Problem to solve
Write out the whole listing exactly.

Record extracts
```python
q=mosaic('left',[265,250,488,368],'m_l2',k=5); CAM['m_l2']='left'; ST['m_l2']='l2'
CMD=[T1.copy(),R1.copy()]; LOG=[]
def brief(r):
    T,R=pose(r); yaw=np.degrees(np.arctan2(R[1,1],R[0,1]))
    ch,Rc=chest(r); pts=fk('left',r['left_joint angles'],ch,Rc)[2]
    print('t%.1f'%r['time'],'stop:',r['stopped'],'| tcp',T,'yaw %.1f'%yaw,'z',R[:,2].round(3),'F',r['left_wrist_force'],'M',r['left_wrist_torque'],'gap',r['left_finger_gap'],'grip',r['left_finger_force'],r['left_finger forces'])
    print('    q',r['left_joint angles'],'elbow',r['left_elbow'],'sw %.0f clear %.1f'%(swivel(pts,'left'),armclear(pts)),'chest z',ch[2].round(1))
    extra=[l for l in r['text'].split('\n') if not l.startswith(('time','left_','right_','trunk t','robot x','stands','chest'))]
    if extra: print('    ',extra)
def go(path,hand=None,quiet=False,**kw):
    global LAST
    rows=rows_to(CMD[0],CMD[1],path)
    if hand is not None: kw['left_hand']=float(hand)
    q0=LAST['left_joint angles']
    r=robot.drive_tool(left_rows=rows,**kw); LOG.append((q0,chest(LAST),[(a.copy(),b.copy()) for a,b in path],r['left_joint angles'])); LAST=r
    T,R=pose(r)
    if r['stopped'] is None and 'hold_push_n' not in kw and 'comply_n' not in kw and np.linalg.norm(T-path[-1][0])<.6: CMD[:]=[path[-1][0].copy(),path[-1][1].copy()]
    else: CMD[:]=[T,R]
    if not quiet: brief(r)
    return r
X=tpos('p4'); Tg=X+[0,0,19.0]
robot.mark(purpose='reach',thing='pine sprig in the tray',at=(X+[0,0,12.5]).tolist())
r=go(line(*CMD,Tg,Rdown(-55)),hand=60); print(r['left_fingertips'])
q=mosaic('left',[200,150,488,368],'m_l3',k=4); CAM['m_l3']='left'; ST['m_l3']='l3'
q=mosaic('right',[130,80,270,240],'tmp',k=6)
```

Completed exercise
```python
q=mosaic('left',[265,250,488,368],'m_l2',k=5); CAM['m_l2']='left'; ST['m_l2']='l2'
CMD=[T1.copy(),R1.copy()]; LOG=[]
def brief(r):
    T,R=pose(r); yaw=np.degrees(np.arctan2(R[1,1],R[0,1]))
    ch,Rc=chest(r); pts=fk('left',r['left_joint angles'],ch,Rc)[2]
    print('t%.1f'%r['time'],'stop:',r['stopped'],'| tcp',T,'yaw %.1f'%yaw,'z',R[:,2].round(3),'F',r['left_wrist_force'],'M',r['left_wrist_torque'],'gap',r['left_finger_gap'],'grip',r['left_finger_force'],r['left_finger forces'])
    print('    q',r['left_joint angles'],'elbow',r['left_elbow'],'sw %.0f clear %.1f'%(swivel(pts,'left'),armclear(pts)),'chest z',ch[2].round(1))
    extra=[l for l in r['text'].split('\n') if not l.startswith(('time','left_','right_','trunk t','robot x','stands','chest'))]
    if extra: print('    ',extra)
def go(path,hand=None,quiet=False,**kw):
    global LAST
    rows=rows_to(CMD[0],CMD[1],path)
    if hand is not None: kw['left_hand']=float(hand)
    q0=LAST['left_joint angles']
    r=robot.drive_tool(left_rows=rows,**kw); LOG.append((q0,chest(LAST),[(a.copy(),b.copy()) for a,b in path],r['left_joint angles'])); LAST=r
    T,R=pose(r)
    if r['stopped'] is None and 'hold_push_n' not in kw and 'comply_n' not in kw and np.linalg.norm(T-path[-1][0])<.6: CMD[:]=[path[-1][0].copy(),path[-1][1].copy()]
    else: CMD[:]=[T,R]
    if not quiet: brief(r)
    return r
X=tpos('p4'); Tg=X+[0,0,19.0]
robot.mark(purpose='reach',thing='pine sprig in the tray',at=(X+[0,0,12.5]).tolist())
r=go(line(*CMD,Tg,Rdown(-55)),hand=60); print(r['left_fingertips'])
q=mosaic('left',[200,150,488,368],'m_l3',k=4); CAM['m_l3']='left'; ST['m_l3']='l3'
q=mosaic('right',[130,80,270,240],'tmp',k=6)
```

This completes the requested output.